1.  Weaken the specification or standard to cover 
only the most common features as interpreted safely 
by each player (meaning, no critical semantic side effects as a 
result of local interpretations).  This is essentially 
the minimal victory strategy.  HTML works because it 
is mostly boxed formatting, the variations of actual 
rendering are minor and don't seriously impair the 
meaningfulness of the content.

2.  Create a highly customizable specification or 
standard with as many optional features as necessary. 
This is the approach that XML abjured but SGML embraced. 
It works but is costly (try to create a product for 
a single market that is actually a lot of little markets 
you have made one by abstraction rather than function). 
Given a complex product, however, this is the way to go 
until the market converges and complexity is subsumed 
in a commodity product.

I think if one is creating a standard, buy in is 
important but it is buy in among a select group 
of domain vendors who have a market.   If I am creating 
a specification, I want buy in among the likely implementors 
but also I want as many potential customers as possible because 
the goal is to create a market.  Unless you are certain 
of the customer base and have first mover advantages, run 
that one open as long as you are certain of success in 
getting it implemented.

In the first case, the problem is the vendors attempt 
to make the standard favorable to their product so they 
have the least to do for the most gain.  In the second 
case, someone will want to dominate the specification 
process if they have other advantages they can leverage 
to capture as much of the market as they can as it emerges. 

If the process is open, that can be seen.  If not, it 
can't.  No news there.   While I believe that standards 
processes should to the maximum extent possible be open, 
no such requirement exists for specification processes 
which by their very nature are disruptors.  That doesn't 
mean one should close them.  It means dealer chooses. 

This is why I emphasize leadership experience:

Open standards processes with too many non-market 
players can fritter away a lot of time and energy.  On the 
other hand, if one closes the processes and there is a 
lot of customer interest, they will open up elsewhere 
and you will be shut out.  That is exactly what has 
happened to my company.  We have been very slow about 
blogs and open communications, so our customers formed 
their own Yahoo users board for their own  
community.  They purposefully exclude the vendor. 

That's one of the lessons the MBAs should learn 
and right fast about the web.   It doesn't just route 
around one; it builds a wall around what doesn't work 
with it in a mode of trust exactly like an ecosystem. 
It isolates non-cooperators; it doesn't kill them but 
they may suffocate.

The problem of openness is the tacit assumption that 
only one game is in play.  In fact, today multiple 
true and faux standards and specs organizations are 
attempting to organize the same markets with varying 
successes.  This is when it doesn't come down to 
the 'smart people' or even the 'right people'. It 
can come down to who can hold their breath the 
longest.  The 3D market is a splendid example of this. 
The money in 3D is in games and that is where standards 
are least likely to take hold and specifications proliferate 
like park pigeons.   A standard must have a substantial 
and clear  payback or it won't thrive.  A 
specification is, well, speculative, so as in music, 
a gambler's game.

len


From: Wolfgang Hoschek [mailto:whoschek@lbl.gov]

It appears that "scale" aka "organizational size" is at the heart of  
the problem.

A spec process for a small audience is easier to manage than one for  
a large audience including all the heavy weights.

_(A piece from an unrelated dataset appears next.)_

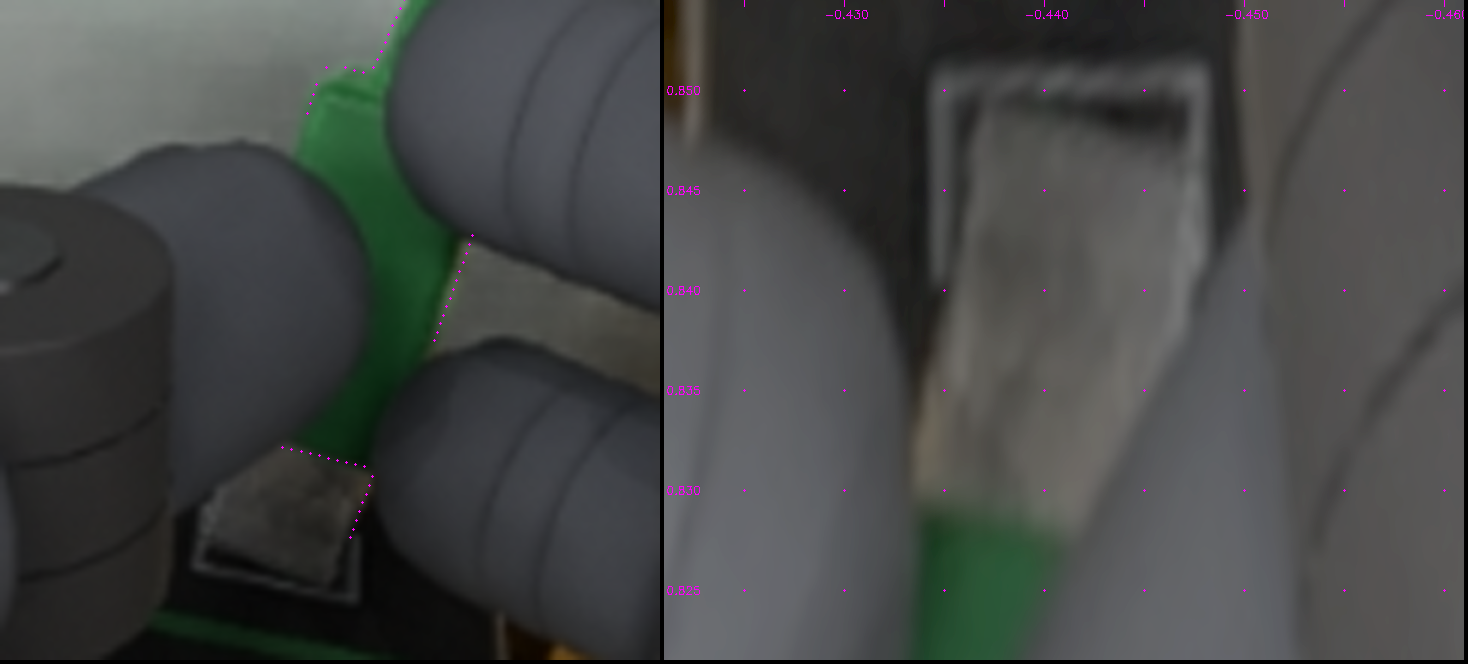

Having more  
participants means having more differences wrt. perspectives,  
backgrounds, priorities, timelines, strategies, policies, etc.

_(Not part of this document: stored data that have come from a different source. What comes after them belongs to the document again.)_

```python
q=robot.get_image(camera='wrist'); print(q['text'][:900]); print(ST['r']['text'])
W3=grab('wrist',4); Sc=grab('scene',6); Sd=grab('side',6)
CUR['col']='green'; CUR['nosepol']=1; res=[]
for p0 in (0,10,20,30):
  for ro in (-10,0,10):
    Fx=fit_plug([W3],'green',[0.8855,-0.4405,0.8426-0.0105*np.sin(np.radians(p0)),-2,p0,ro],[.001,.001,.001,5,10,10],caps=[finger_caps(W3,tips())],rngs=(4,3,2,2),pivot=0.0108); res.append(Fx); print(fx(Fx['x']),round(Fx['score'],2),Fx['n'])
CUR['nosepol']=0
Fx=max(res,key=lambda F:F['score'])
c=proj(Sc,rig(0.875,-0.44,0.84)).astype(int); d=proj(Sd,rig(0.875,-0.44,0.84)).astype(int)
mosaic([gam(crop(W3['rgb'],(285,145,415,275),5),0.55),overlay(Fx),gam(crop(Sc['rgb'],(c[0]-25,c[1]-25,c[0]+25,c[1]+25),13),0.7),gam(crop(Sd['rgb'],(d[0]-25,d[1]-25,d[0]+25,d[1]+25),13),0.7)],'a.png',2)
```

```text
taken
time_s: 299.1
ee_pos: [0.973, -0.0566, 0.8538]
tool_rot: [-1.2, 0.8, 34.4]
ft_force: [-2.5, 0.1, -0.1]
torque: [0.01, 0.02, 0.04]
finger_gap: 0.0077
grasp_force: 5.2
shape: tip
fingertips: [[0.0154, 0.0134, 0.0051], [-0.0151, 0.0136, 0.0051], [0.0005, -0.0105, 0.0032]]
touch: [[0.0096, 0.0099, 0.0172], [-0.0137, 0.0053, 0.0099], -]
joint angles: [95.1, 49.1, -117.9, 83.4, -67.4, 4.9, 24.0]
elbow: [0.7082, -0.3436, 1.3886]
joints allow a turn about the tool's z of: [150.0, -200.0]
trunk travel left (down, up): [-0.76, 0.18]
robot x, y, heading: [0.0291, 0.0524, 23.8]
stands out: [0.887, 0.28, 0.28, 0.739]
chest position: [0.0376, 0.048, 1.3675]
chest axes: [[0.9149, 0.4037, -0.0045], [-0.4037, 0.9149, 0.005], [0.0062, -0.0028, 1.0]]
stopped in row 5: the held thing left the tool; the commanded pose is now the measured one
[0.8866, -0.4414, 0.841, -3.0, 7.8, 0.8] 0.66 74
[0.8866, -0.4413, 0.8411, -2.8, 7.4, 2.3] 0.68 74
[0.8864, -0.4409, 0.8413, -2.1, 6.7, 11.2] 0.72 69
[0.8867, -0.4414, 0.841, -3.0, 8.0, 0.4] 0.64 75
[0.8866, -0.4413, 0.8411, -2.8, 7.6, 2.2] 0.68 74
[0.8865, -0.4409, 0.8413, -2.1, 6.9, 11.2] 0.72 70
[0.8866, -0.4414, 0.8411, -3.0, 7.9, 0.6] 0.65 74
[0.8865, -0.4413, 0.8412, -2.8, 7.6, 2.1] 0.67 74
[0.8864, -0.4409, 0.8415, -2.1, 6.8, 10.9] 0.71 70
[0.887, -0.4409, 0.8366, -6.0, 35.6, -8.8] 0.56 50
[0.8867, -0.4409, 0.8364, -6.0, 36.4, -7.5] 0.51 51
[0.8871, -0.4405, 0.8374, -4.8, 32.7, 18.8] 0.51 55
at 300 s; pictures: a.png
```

Getting broad buy in and rough consensus before having running code  
makes it more likely agreements and a spec will eventually emerge,  
though it unfortunately also increases the odds for a spec that may  
be bloated, fuzzy and ultimately of dubious quality and merits. On  
the other hand, having running code first implicitly puts someone  
into a dominant riding seat, and while it increases the odds for a  
focussed quality spec, it reduces the odds for broad consensus across  
many heavy weights. It's a difficult chicken and egg problem.  
Ideally, the "running code" and consensus building process would go  
hand in hand in parallel at multiple participants, and inform each  
other continously. But that's easier said than done when working "at  
scale".

Wolfgang.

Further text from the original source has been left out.